BILLARD Paul

Étudiant en médecine à Paris, Paul Billard fut arrêté lors des journées insurrectionnelles d’avril 1834. Il fut remis en liberté par un non-lieu à suivre prononcé avant l’ouverture des débats. Il était en correspondance avec Noël Parfait*, inculpé comme lui et incarcéré à Sainte-Pélagie. Plus tard, Billard fut compromis lors de l’attentat du 27 décembre 1836 (affaire Meunier). La Cour des Pairs rendit une ordonnance de non-lieu à son égard.

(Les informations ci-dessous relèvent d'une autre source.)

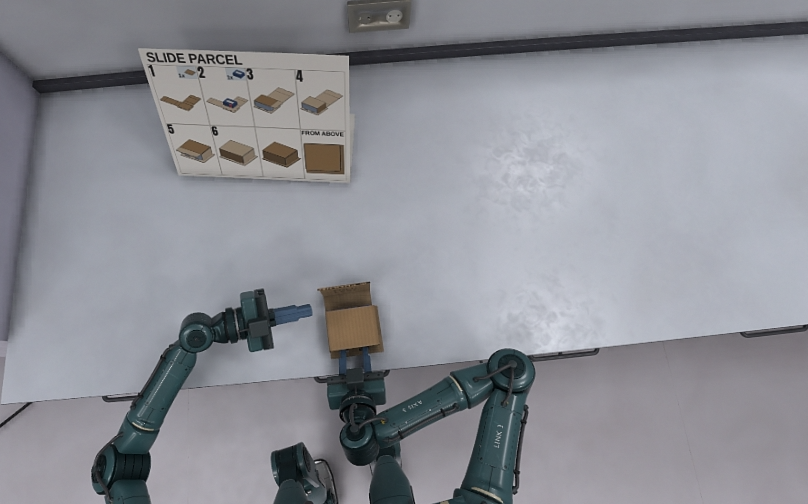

Auparavant, un étudiant en médecine du même nom, Billard, mais prénommé L., arrêté le 23 ou le 24 décembre 1830, était l’un des signataires de la « Lettre des inculpés détenus à Sainte-Pélagie » du 27 février 1831. Par ailleurs, un membre de la Société des droits de l’Homme, portant le même patronyme, fut inculpé en février 1832 après un attentat manqué contre Louis-Philippe. Il n’est pas impossible qu’il y ait identité entre ces personnages.

Pour citer cet article :
https://maitron.fr/spip.php?article26607, notice BILLARD Paul , version mise en ligne le 20 février 2009, dernière modification le 20 février 2009.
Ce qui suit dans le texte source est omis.